Brent Bytes went like a breeze today! When the third graders entered the computer lab, they knew exactly what to do. They went ahead and edited their -e-books - this time focusing on design and last revisions. This project, was again another success! I can't wait to finally publish these e-books to the ELC community and have younger students use this project as a supplement to their reading readiness program! Kuddos to my awesome third graders! Read away...!
And we're back from spring break....
Everyone's ready to begin working on their E-book projects. What's nice about the way this project was designed is that there is a template that can be edited. Having a template, especially for third graders, is very useful. With only an hour to work on the project, kids could get caught up in the crazy world of theme choices, fonts, design, etc. and before they know it , time is already up! With the e-book template, kids have a format to use but still have the freedom to change fonts, colors, backgrounds and images. I am looking forward to see their final products next week!

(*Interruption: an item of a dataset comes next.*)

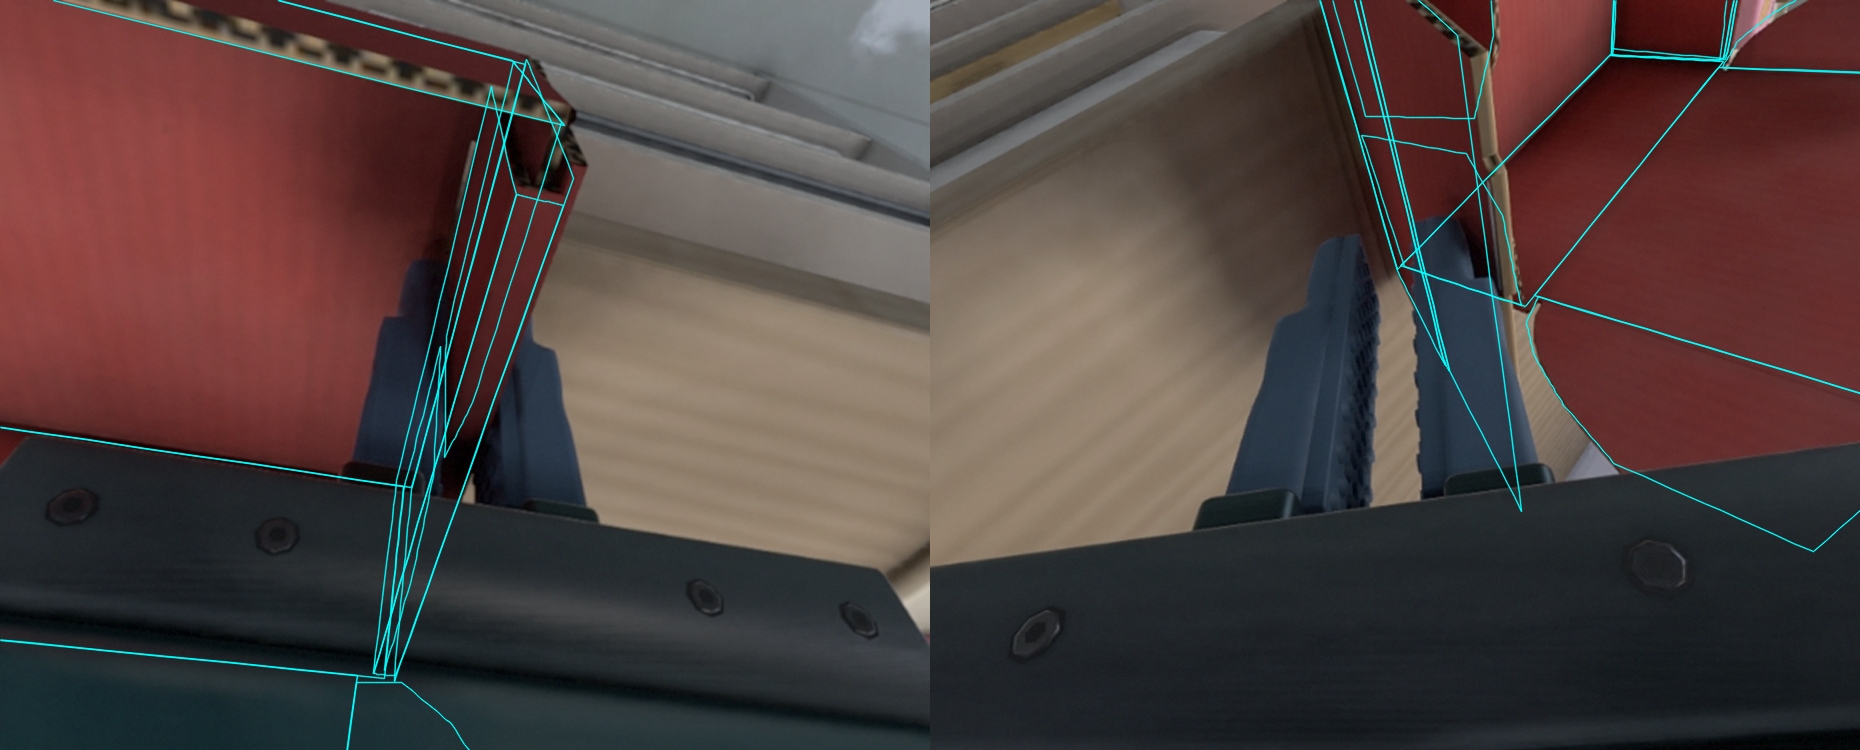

Just before Spring Break officially started, I launched our new project for the Early Learning Center - EBOOKS! Everyone was excited and interested to learn more about the project and how to create it. I started the session by asking students to recall the first time they were able to construct sentences in Kindergarten. It didn't take long before the classroom burst into buzzing conversations. I introduced EBOOKS to the group as a tool to help kindergarteners build sentences. I also emphasized that the Ebooks will also be used by teachers and parents as supplementary learning materials to teach the students. This news made the Brent Bytes members more excited! I showed everyone an example of the Ebooks they will be creating in Powerpoint and then they all got back to their seats to do the first part of the project - brainstorming! It was a very productive meeting, I am looking forward to begin creating the ebooks when we come back from spring break!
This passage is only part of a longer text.